The NRF owns 78 significant historical properties, 72 of which are rented to tenants. 67 of the historic buildings are in Newport, and 8 buildings are museums. One of the historical properties includes Doris Duke's Rough Point which was built in 1891 and then added on to in 1924. Rough Point is a Newport mansion with a collection of European and Asian fine arts with works by Pierre-Auguste Renoir, Thomas Gainsborough, Joshua Reynolds, and Sir Anthony van Dyck. The property list also includes the Samuel Whitehorne House (built 1811), the William Vernon House (built c. 1708 and expanded 1759), the Buloid-Perry House, King's Arms Tavern, and The Dr. Charles Cotton House, and the Christopher Townsend House, (built 1728). In addition, the foundation runs Prescott Farm, an outdoor history site in Middletown, RI.

==Recent projects==
The Newport Restoration Foundation has been actively restoring and preserving historic buildings, a collection of the arts of cabinetmaking and building trades of the Newport region, and the art and artifacts from Doris Duke's life in Newport. NRF also utilizes these collections for museum tours and educational programs that are open to the public.
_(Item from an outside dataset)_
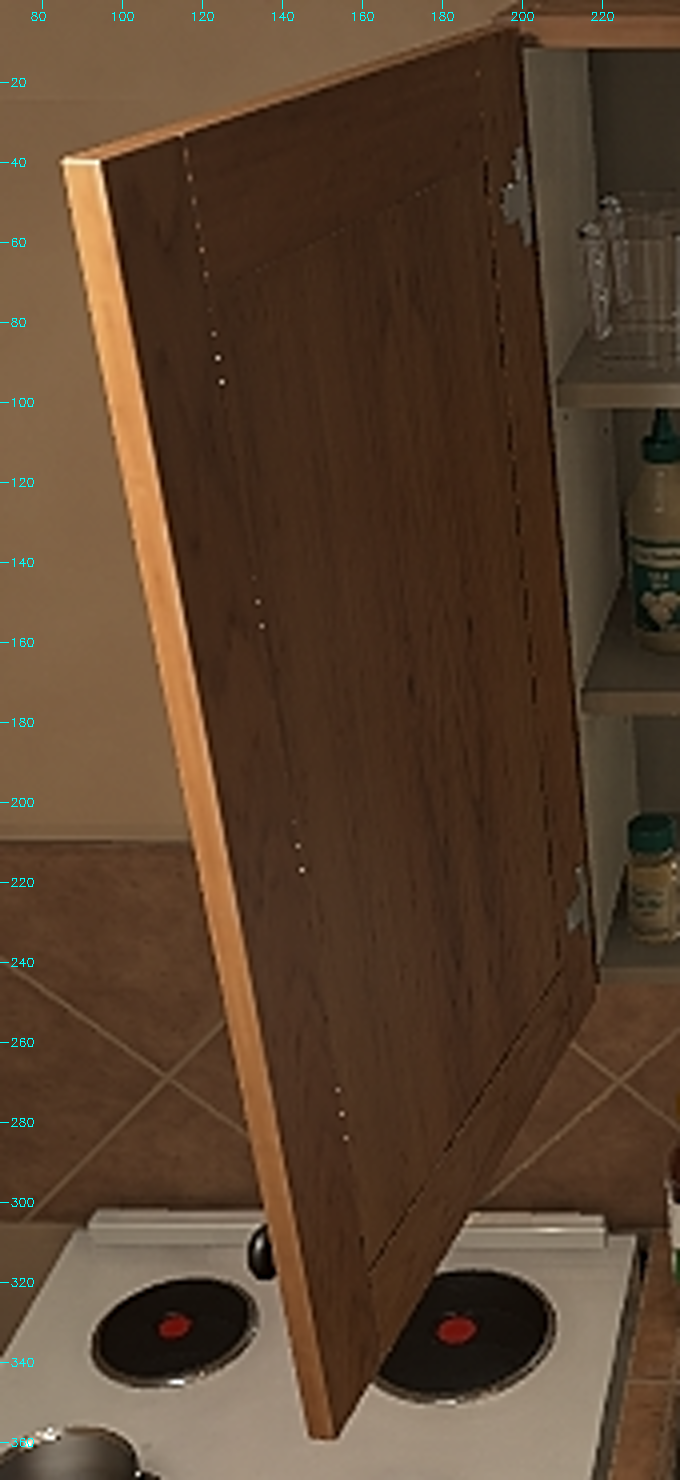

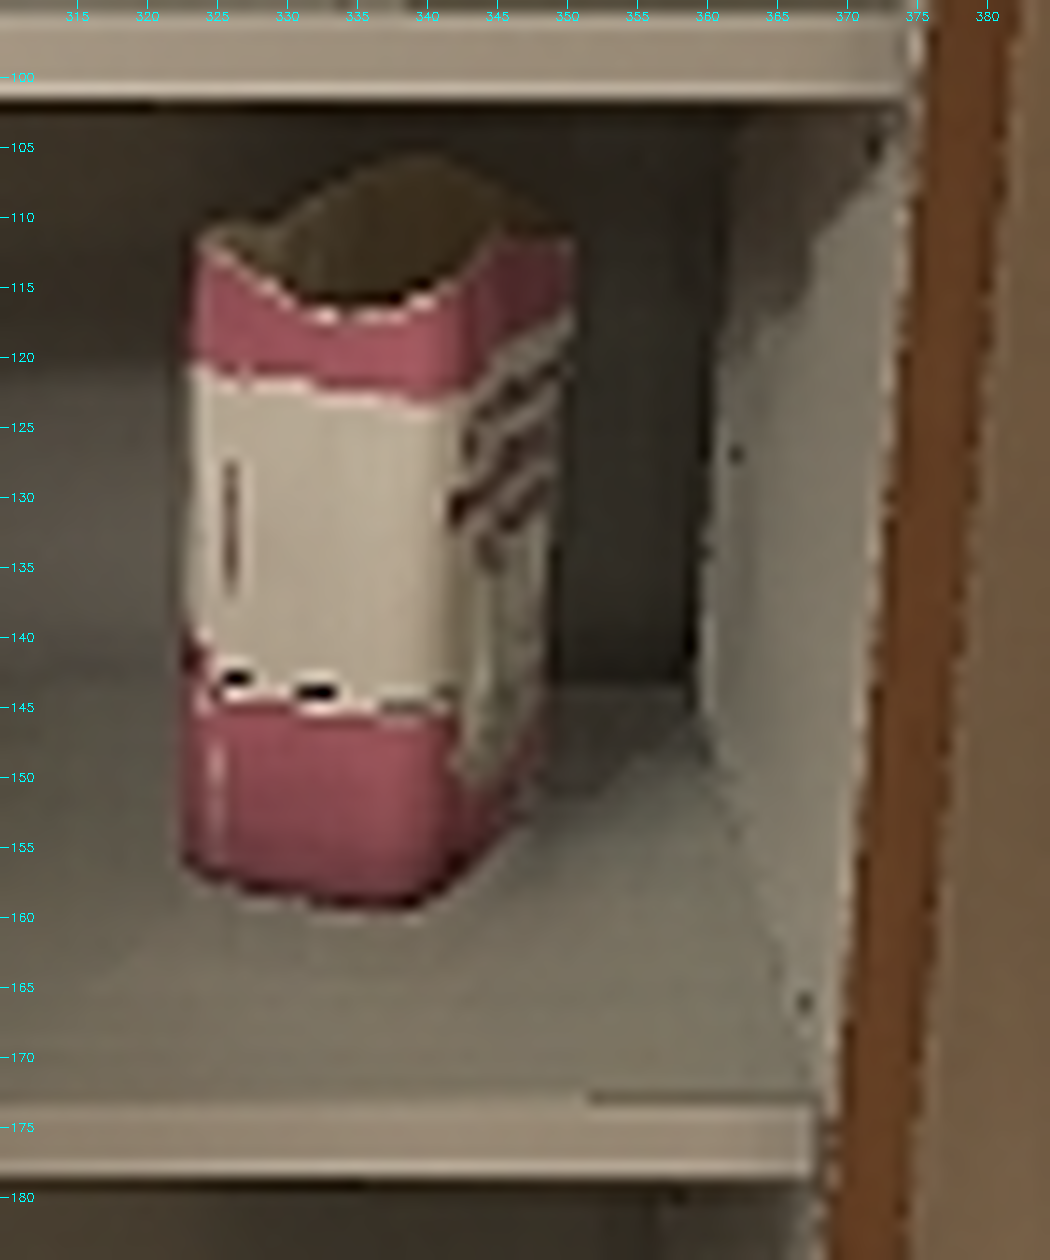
In regard to preservation, their most recent project (2015) was that Dayton-James House from 1757. In 2005 the Foundation assisted in conducting the first dendrochronology survey of tree rings in several early buildings in Rhode Island to determine their construction dates, including the Wilbour-Ellery House. In addition in 2013, the NRF led an effort to create a new park in Queen Anne's Square by artist and architect Maya Lin, entitled "The Meeting Room".

Preservation advocacy and environmental concerns such as climate change are other areas in which NRF works in. For example, they held the Keeping History Above Water Conference in an attempt to protect historic properties from being affected by rising sea levels.